Watching a traditional Santa film is one thing, but we love seeing a booze-motivated burglar in Bad Santa. Queensland may have banned Silent Night, Deadly Night (1984), but a crazed Santa impaling someone on antlers lives rent free in my collection.

Christmas has a long tradition of role reversal, whether it was medieval drunken revelry or misers getting their comeuppance in classic tales. So, films that don’t take the holidays seriously perhaps best reflect those hedonistic origins. There’s the excesses of the prolific Christmas horror genre (Black Christmas, Elves, Jack Frost to name a few), stoner comedies (A Very Harold & Kumar Christmas, The Night Before), and bona fide favourites like National Lampoon’s Christmas Vacation.

Bad Santa (2003)

Then there’s those that really head out off the beaten track. There’s Satoshi Kon’s Tokyo Godfathers, itself a reworking of the John Ford western 3 Godfathers. Have you seen the insanity of Hulk Hogan in Santa With Muscles? If you haven’t seen Santa and the Ice Cream Bunny, a 1972 musical in which Santa tries to free his sleigh from the sands of a Florida beach, maybe count your Christmas blessings.

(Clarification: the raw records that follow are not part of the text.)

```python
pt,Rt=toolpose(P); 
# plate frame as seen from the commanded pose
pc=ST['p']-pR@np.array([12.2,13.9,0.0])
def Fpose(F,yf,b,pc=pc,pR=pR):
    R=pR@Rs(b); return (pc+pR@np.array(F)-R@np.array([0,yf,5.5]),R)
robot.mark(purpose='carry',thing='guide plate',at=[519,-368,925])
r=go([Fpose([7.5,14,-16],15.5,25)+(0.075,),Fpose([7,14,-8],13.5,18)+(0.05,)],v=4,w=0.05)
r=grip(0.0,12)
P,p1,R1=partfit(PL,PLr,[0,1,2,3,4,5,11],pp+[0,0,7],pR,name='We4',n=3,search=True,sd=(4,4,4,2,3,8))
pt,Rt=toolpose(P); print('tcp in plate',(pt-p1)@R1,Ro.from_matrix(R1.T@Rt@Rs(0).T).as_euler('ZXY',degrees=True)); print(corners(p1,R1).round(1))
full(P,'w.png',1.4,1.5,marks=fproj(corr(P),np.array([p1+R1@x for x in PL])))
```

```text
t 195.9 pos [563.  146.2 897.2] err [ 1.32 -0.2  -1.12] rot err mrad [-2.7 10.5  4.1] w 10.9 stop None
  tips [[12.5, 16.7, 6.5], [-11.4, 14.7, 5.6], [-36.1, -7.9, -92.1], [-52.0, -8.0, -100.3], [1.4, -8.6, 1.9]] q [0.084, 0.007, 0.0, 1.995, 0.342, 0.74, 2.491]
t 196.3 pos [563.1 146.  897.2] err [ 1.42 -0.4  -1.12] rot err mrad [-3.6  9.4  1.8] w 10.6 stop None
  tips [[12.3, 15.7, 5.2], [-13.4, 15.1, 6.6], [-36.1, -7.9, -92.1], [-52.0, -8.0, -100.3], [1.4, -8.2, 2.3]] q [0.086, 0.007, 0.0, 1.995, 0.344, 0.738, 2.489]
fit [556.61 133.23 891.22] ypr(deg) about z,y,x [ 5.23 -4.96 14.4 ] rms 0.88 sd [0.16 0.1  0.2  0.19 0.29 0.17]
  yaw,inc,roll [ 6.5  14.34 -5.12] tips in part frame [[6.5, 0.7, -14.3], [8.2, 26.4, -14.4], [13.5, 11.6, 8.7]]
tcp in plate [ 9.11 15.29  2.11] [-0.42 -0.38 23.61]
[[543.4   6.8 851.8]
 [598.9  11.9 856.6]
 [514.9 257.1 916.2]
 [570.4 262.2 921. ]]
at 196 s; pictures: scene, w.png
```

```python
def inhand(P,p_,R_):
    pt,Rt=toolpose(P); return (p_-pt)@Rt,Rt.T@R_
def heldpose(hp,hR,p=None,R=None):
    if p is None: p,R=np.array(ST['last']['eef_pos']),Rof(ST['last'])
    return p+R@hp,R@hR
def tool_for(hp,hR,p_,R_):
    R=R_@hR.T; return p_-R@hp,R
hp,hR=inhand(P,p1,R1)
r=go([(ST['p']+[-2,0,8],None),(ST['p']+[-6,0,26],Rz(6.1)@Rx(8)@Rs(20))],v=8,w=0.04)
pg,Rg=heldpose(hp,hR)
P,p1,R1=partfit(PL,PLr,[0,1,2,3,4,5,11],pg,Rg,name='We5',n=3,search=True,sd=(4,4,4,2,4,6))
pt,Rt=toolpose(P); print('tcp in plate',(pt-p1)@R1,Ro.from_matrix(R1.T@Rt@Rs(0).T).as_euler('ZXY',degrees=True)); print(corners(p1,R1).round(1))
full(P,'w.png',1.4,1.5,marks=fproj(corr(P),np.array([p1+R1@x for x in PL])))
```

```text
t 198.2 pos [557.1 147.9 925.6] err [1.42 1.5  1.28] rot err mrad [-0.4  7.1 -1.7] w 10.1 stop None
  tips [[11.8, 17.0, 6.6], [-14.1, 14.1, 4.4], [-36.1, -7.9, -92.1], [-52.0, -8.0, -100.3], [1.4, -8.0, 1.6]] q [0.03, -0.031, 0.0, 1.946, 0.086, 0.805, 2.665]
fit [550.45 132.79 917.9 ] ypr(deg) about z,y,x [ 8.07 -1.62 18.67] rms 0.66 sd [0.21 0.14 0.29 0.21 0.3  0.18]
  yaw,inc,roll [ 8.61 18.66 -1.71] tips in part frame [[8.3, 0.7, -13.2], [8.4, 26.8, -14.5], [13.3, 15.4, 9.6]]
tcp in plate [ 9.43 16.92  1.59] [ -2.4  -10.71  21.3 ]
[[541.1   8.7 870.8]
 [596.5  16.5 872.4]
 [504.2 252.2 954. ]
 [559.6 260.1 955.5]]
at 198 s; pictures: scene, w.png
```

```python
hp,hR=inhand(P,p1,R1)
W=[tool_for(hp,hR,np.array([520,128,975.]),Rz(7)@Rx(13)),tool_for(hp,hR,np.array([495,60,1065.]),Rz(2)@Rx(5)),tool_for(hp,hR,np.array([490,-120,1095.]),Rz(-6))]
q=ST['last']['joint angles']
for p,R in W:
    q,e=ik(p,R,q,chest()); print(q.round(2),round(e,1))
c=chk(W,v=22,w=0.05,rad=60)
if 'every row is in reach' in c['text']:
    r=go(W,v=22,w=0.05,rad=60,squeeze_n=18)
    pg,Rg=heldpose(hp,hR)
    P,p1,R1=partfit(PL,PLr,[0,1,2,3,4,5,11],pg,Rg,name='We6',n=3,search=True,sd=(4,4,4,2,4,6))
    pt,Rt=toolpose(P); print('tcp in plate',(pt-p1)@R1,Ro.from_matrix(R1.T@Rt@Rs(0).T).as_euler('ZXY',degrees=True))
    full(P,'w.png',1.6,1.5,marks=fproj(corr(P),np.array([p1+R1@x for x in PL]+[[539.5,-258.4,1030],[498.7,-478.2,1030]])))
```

Yet it’s not the irreverence alone that makes a Christmas movie special. This year’s Violent Night works precisely because it marries hyper-kinetic bloodletting with a genuine sense of Christmas magic. These films push us to the edge, subvert the genre, and then gently remind us that the magic of the season still exists.

Magic

A little bit of Christmas magic is an essential ingredient to a Christmas movie.

For most of us, it probably starts with any adaptation of Charles Dickens’ A Christmas Carol, a time-travelling ghost story. I will watch a version of this at anytime and in any place. (It helps there are so many of them). Indeed, I have two traditions every year: reading a different copy of the book just before Christmas Eve, and standing on my balcony at yelling at street urchins the following morning.

You can argue all you like, but the superior version of the film is The Muppet Christmas Carol (1992). Explantations are unnecessary. When I was younger, I was obsessed with Mickey’s Christmas Carol (1983), a more compact retelling of the tale. There’s the more grinchy Scrooged (1988) with Bill Murray, a 1999 TV movie with Patrick Stewart, and various musicals (including 2022’s Spirited). Almost every cartoon character has done a version, from Bugs Bunny to The Real Ghostbusters. (Hell, Mr. Magoo did a version).

The Muppet Christmas Carol

Of course, anything with Santa is pure magic as well, and there are literally hundreds of films about different versions of Santa. For me, it began with Santa Claus: The Movie (1985), an origin story that plays much better in my memory. Yet now we have The Santa Clause (1994) and its sequels, Elf (2003), Santa Baby (2006), and The Christmas Chronicles (2018). St. Nicholas, Père Noël, and Father Christmas all have cinematic lives beyond their regional origins. Krampus has become a cottage industry.

I love Santa stories so much, I have begun to write one of my own. It’s early stages yet, but it incorporates many of these legends I have come to love over the years. You better watch out for it.

Bingo

My relatively newfound obsession with Hallmark films is well-documented in my article Bacon me crazy: Or, how I learned to stop worrying and love Hallmark Movies. The Christmas of 2020 was the end of a long and difficult year for many of us. What started as an innocent foray into Never Kiss a Man in a Christmas Sweater is now a 60-film diary entry and counting.

Christmas bingo

We’re at the point that my partner has developed bingo cards for us to play along with every year. If you watch a film with a big city gal heading to a quaint small town, having a bad first impression with a hunky guy in a plaid shirt, only to rekindle lost romance through ice skating and an exaggerated reaction to drinking hot chocolate — that’s probably a bingo. (Don’t judge us too harshly, but you’ll often hear the words ‘Dead parent! Bingo!’ coming from our flat in December).

Which only goes to show that while my Christmas traditions have changed and evolved over the last four decades, Christmas movies have remained a constant. My perfect movie takes on many forms, and half the fun is in finding the new ones.

So, with that in mind, Merry Christmas to all and to all — happy watching.